Sertse

En mi familia ucraniana, el abuelo Anatoliy brindaba con un peculiar sortilegio:

-Recuerda la cicatriz que tienes en el corazón.

Esta afirmación, en medio de las celebraciones, era un modo poético de evocar que las afrentas permanecen escondidas y de que jamás la historia de un pueblo debe olvidar su pasado.

La herida con el tiempo se afea, asemejándose a una boca mal cosida. Una cicatriz que duele cuando se acerca la nieve y que pica cuando el calor se deja ver a través de la luz de los árboles.

Mi abuelo Anatoliy murió hace años, y mi padre continuó con la herencia de proclamar en cada fiesta el dolor mudo, pero, que sigue más latente que nunca.

La presión mediática vaticinaba un nuevo conflicto y en ese estado de shock, desconocíamos la magnitud del éxodo que íbamos a protagonizar todos.

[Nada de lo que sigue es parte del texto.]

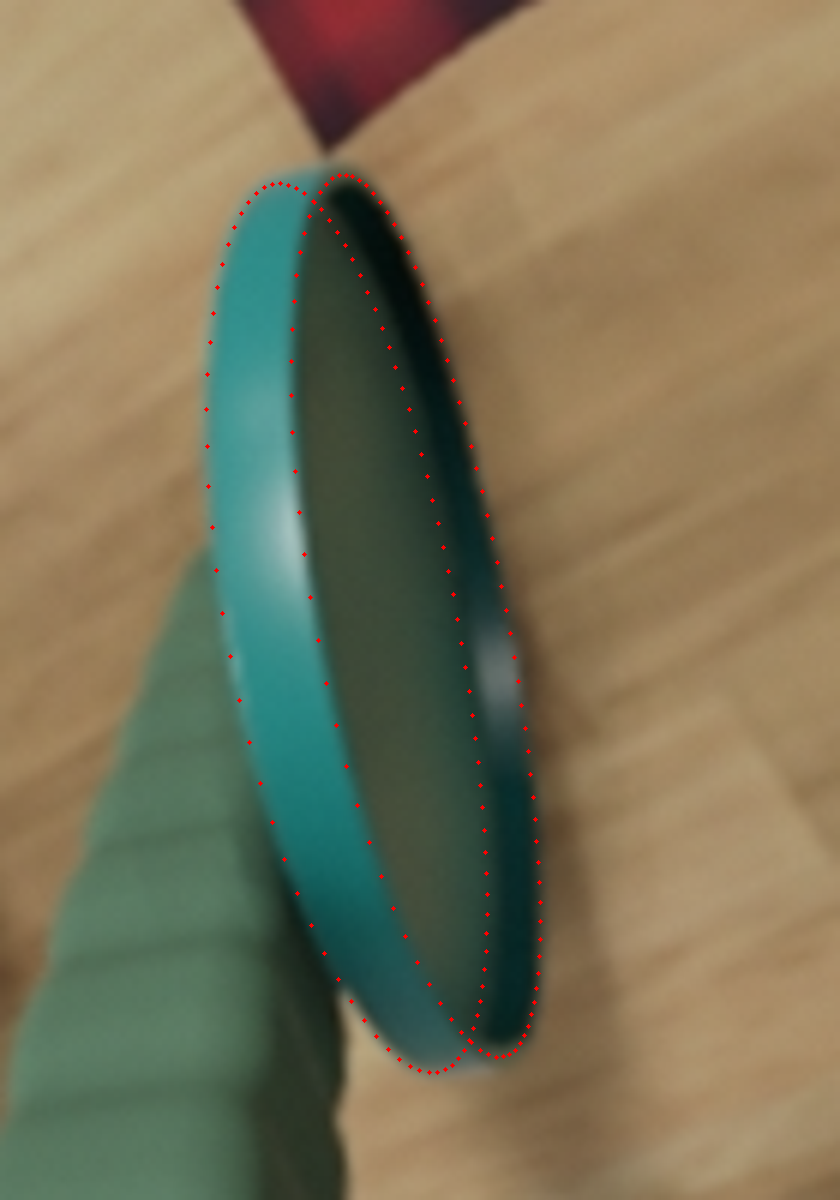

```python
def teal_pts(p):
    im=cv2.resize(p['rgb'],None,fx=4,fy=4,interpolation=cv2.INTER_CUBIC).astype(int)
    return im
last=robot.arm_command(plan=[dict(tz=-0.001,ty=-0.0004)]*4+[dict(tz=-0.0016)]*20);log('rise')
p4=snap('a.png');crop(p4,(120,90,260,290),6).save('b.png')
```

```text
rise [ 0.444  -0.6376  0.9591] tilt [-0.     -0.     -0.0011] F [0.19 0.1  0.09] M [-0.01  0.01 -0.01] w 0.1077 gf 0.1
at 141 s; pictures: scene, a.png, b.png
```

No sólo mi familia, también, los vecinos y  hasta la gente que ni siquiera sabíamos que existía.

Mi abuela, envuelta por el halo de un pañuelo oscuro, se negó a abandonar Kiev, aludiendo que quería morir donde yacían sus ancestros y su amado esposo Anatoliy, el cual, luchó por la libertad de nuestro territorio y nos inculcó que los perjuicios conceden marcas que permanecen ocultas.

Caminar sin descanso, abandonando nuestra vida anterior  y a los que decidieron aguardar el ángel negro del silencio entre los escombros; me sumió en un letargo de tristeza, donde llorar se hacía imposible para proseguir, con todas las fuerzas, una ruta que pronto se transformó en una diáspora hacia la frontera polaca.

De madrugada, el cielo se iluminaba con un estallido azafrán y los niños anudaban su frío con un manto de desesperación en un mundo que, quizás,  pueda evitar el desastre y se negocia en mesas lacadas de roble y sangre humana.

Ahora, no tenemos ni un techo llamado hogar, y cargar el móvil en medio de un bosque puede resultar una ironía del siglo XXI. Los soldados nos saludan, y algunas mujeres decidieron unirse al frente.

Lo que más se añora es el abrazo, pues, nuestros cuerpos se han quedado gélidos por la incertidumbre que supone huir y no esperar a la muerte como el héroe de una novela, con esta cobardía que te engendra tatuajes subcutáneos, cada vez que el convoy informa la noticia de que Kiev es un vertedero al antojo de los misiles.

A pocos kilómetros para salir de nuestra patria hacia el destino de ninguna parte. Cuando el primer puesto de ayuda humanitaria nos ha servido café, he mirado a mi padre, como un cachorro destetado de su madre, y le he dicho:

-Recuerda la cicatriz que tienes en el corazón.